Für den amerikanischen Energie- und Klima-Experten David Roberts ist der Preiszerfall nicht in erster Linie eine Folge des Coronavirus, sondern hängt mit Fracking zusammen. Diese umweltbelastende Fördermethode für Öl und Ergas habe eine Überproduktion zur Folge die zu einer «Angebotsschwemme, niedrigen Preisen und einem sich anhäufenden Lagerüberschuss» führe. Ausserdem seien auch die milden Winter in den USA und Europa in den vergangenen Jahren für die Ölkrise dafür verantwortlich.

Corona legt Mängel von Wirtschaft und Gesellschaft offen

Klimaschützer fordern weltweit seit Jahren, die Erdöl- und Gasindustrie zu verstaatlichen, damit einerseits die Energieversorgung für die USA und Europa gedeckt werden und die CO2-Emissionen mit Blick auf eine Nullemissions-Wirtschaft gesenkt werden kann.

Die Coronakrise legt ein Mangel des aktuellen Wirtschaftssystems nach dem anderen offen. Die Verletzlichkeit des Gesundheitswesens, die fragilen globalen Lieferketten und nun auch die grundlegenden Schwächen der Öl-Industrie. «Im besten Fall können politische Entscheidungsträger (in den USA) den Übergang zu sauberer Energie ein wenig verlangsamen. Sie können ihn aber nicht aufhalten», schreibt Roberts.

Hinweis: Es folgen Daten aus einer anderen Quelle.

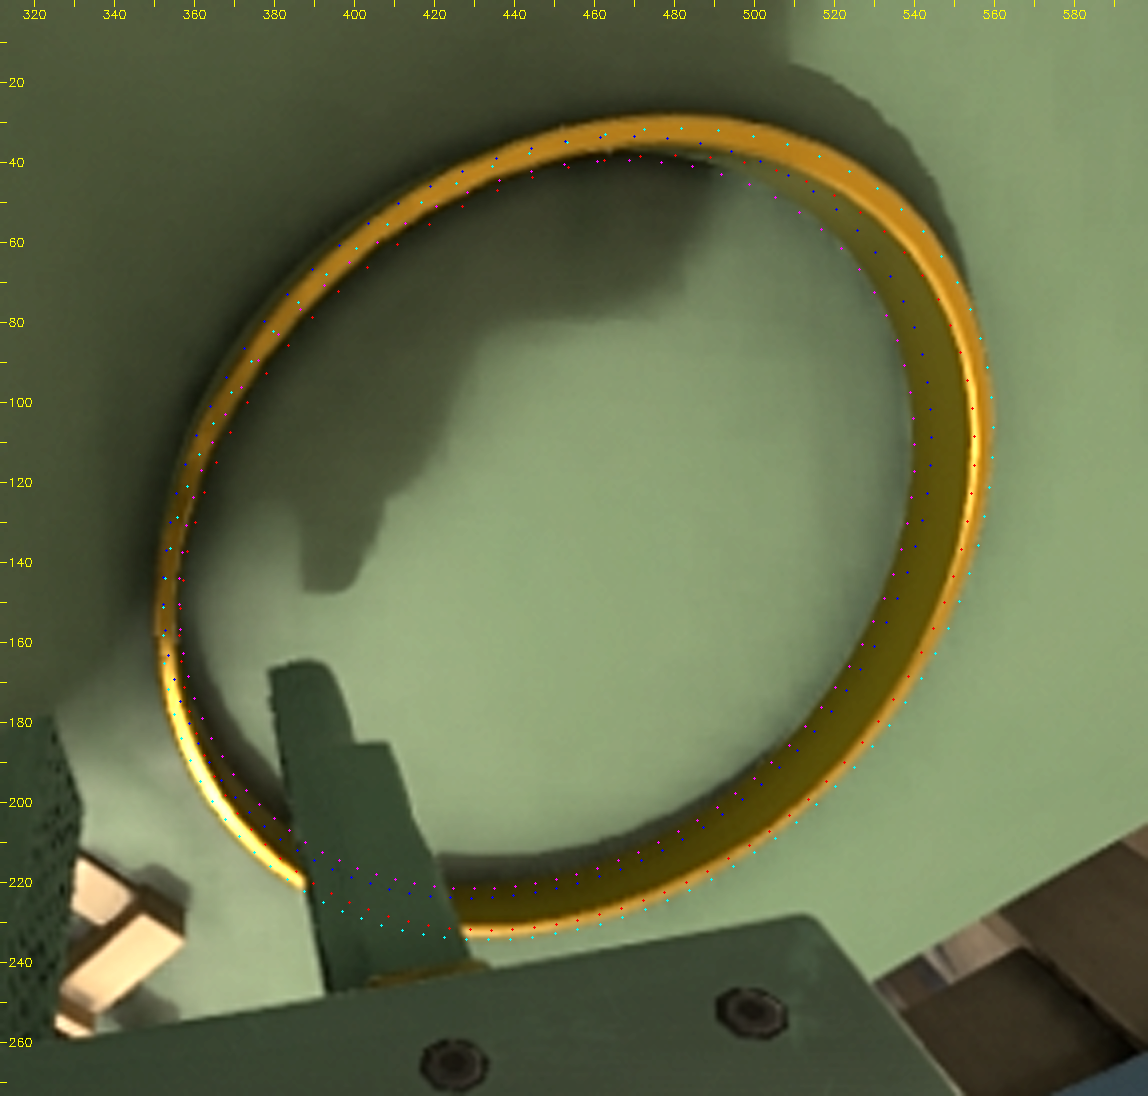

Sobald das Schlimmste der Krise überwunden und das Virus mit einem Impfstoff einigermassen unter Kontrolle ist, dürfte es zu einem Rebound-Effekt kommen, bei dem die jetzt durch den globalen Lockdown eingesparten CO2-Emissionen anschliessend wieder aufgeholt und sogar noch übertroffen werden könnten.

Gerade deshalb ist es wichtig, jetzt bereits die nötigen Massnahmen hin zu einer Postcarbon-Wirtschaft politisch und gesellschaftlich vorzubereiten. Solange Trump Präsident ist, kann von den USA hinsichtlich einer nachhaltigeren Umwelt nicht viel – eigentlich gar nichts – erwartet werden. Umso wichtiger ist es, dass die EU und die Schweiz die Führungsrolle übernehmen und auch Staaten auf dem afrikanischen und südamerikanischen Kontinent sowie China mit ins Boot holen.

Der Weg in eine Nullemissions-Gesellschaft war noch nie so nahe und realistisch wie jetzt während der Coronapandemie.